In so great awe did the commons stand of every courtier, as well as of the crown, that they durst use no freedom of speech, which, they thought, would give the least offence to any of them. Sir Edward Hobby shewed in the house his extreme grief, that, by some great personage, not a member of the house, he had been sharply rebuked for speeches delivered in parliament: He craved the favour of the house, and desired that some of the members might inform that great personage of his true meaning and intention in these speeches.p The commons, to obviate these inconveniencies, passed a vote, that no one should reveal the secrets of the house.q
[NOTE [AA]] Strype, vol. iii. p. 542. Id. append. p. 239. There are some singular passages in this last speech, which may be worth taking notice of; especially as they came from a member who was no courtier: For he argues against the subsidy. “And first,” says he, “for the necessity thereof, I cannot deny, but if it were a charge imposed upon us by her majesty’s commandment, or a demand proceeding from her majesty by way of request, that I think there is not one among us all, either so disobedient a subject in regard of our duty, or so unthankful a man in respect of the inestimable benefits which, by her or from her, we have received, which would not with frank consent, both of voice and heart, most willingly submit himself thereunto, without any unreverend enquiry into the causes thereof.
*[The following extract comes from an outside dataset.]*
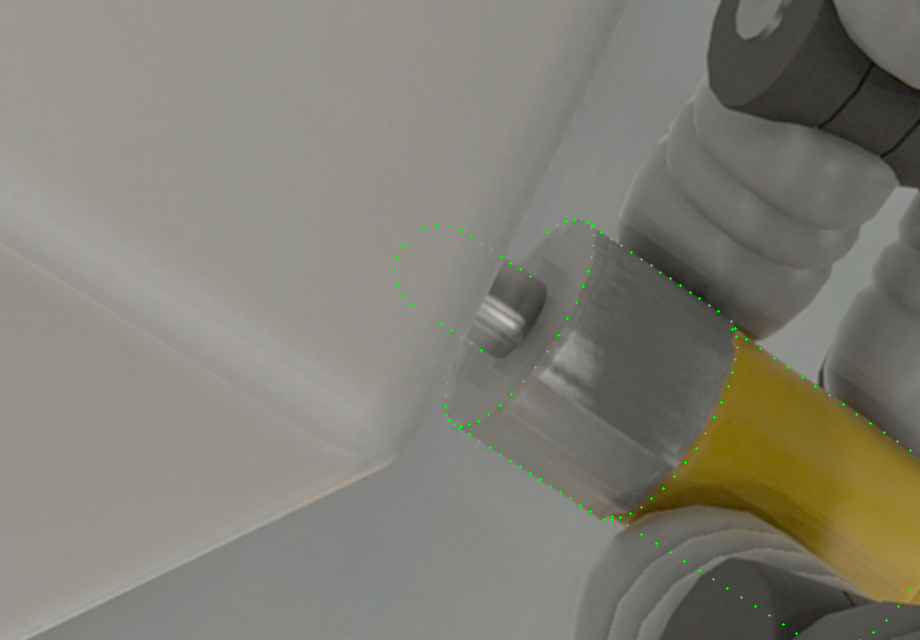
For it is continually in the mouth of us all, that our lands, goods, and lives are at our prince’s disposing. And it agreeth very well with that position of the civil law, which sayeth, Quod omnia regis sunt. But how? Ita tamen ut omnium sint. Ad regem enim potestas omnium pertinet; ad singulos proprietas. So that although it be most true, that her majesty hath over ourselves and our goods, potestatem imperandi; yet it is true, that until that power command (which, no doubt, will not command without very just cause) every subject hath his own proprietatem possidendi. Which power and commandment from her majesty, which we have not yet received, I take it (saving reformation) that we are freed from the cause of necessity. And the cause of necessity, is the dangerous estate of the commonwealth, &c.” The tenor of the speech pleads rather for a general benevolence than a subsidy: For the law of Richard III. against benevolence was never conceived to have any force. The member even proceeds to assert, with some precaution, that it was in the power of a parliament to refuse the king’s demand of a subsidy. And that there was an instance of that liberty in Henry III.’s time, near four hundred years before. Sub fine.

[g] D’Ewes, p. 438.

[h] Strype’s Life of Whitgift, p. 280. Neal, vol. i. p. 500.

[i] D’Ewes, p. 434.

[k] D’Ewes, p. 440.

[l] Ibid. p. 444.

[m] Si rixa est, ubi tu pulsas, ego vapulo tantum. Juven.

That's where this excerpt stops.